There are few factors to consider such as:
- screen size
- touch vs non-touch
To detect whether the mobile phone hitting your site, you can simply verify the user agent.
There is a good article on this at A List Apart which will answer your implementation questions: Put Your Content in My Pocket
You can test by setting the user agent of your browser to that of mobile device.

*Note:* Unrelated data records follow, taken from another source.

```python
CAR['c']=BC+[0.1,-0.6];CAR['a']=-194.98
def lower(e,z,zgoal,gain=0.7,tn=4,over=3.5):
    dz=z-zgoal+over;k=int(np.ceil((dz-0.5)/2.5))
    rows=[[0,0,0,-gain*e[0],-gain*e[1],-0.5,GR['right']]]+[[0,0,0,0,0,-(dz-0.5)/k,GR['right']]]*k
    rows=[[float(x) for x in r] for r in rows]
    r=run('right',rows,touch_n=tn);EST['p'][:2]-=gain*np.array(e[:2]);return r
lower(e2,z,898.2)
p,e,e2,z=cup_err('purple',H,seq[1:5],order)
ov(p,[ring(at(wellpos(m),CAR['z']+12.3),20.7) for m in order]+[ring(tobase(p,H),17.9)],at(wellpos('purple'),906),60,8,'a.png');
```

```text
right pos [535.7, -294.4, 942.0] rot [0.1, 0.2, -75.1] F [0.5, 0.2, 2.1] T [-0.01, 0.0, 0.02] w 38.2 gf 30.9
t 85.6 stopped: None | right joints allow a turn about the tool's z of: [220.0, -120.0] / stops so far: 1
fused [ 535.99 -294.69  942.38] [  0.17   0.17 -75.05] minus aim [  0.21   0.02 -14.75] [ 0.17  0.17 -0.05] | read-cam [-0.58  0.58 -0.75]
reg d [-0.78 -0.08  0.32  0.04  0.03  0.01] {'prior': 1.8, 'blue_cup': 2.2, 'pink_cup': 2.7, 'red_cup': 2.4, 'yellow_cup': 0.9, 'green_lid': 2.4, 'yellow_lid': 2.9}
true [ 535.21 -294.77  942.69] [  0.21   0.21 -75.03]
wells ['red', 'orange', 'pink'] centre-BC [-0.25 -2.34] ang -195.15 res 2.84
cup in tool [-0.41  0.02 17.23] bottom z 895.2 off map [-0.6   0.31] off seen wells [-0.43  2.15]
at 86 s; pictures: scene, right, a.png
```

This can be done in safari under the develop settings, or firefox has various plugins.
And a tip, don't use anything that requires hover functionality. Touch screens don't hover.
You will find out it's a strange new world at http://mtld.mobi/
First decision you should make is which mobile platforms you want to support, then start coding...
As some one mentioned http://mtld.mobi/ is the best place to start for resources but for testing I would use http://ready.mobi that will test and debug your site and provide interface to viewing your website in mobile platforms.
First you need to decide what platforms/browsers you are going to support. If it is only smart phones like Android/Iphone/Blackberry it would be a pretty safe bet that as long as the website works in crome and isn't VERY javascript intensive and the site is catered for smaller screens it would be fine.
That is the theory in practise mobile is mobile and real world testing is the only way to go for 100% coverage.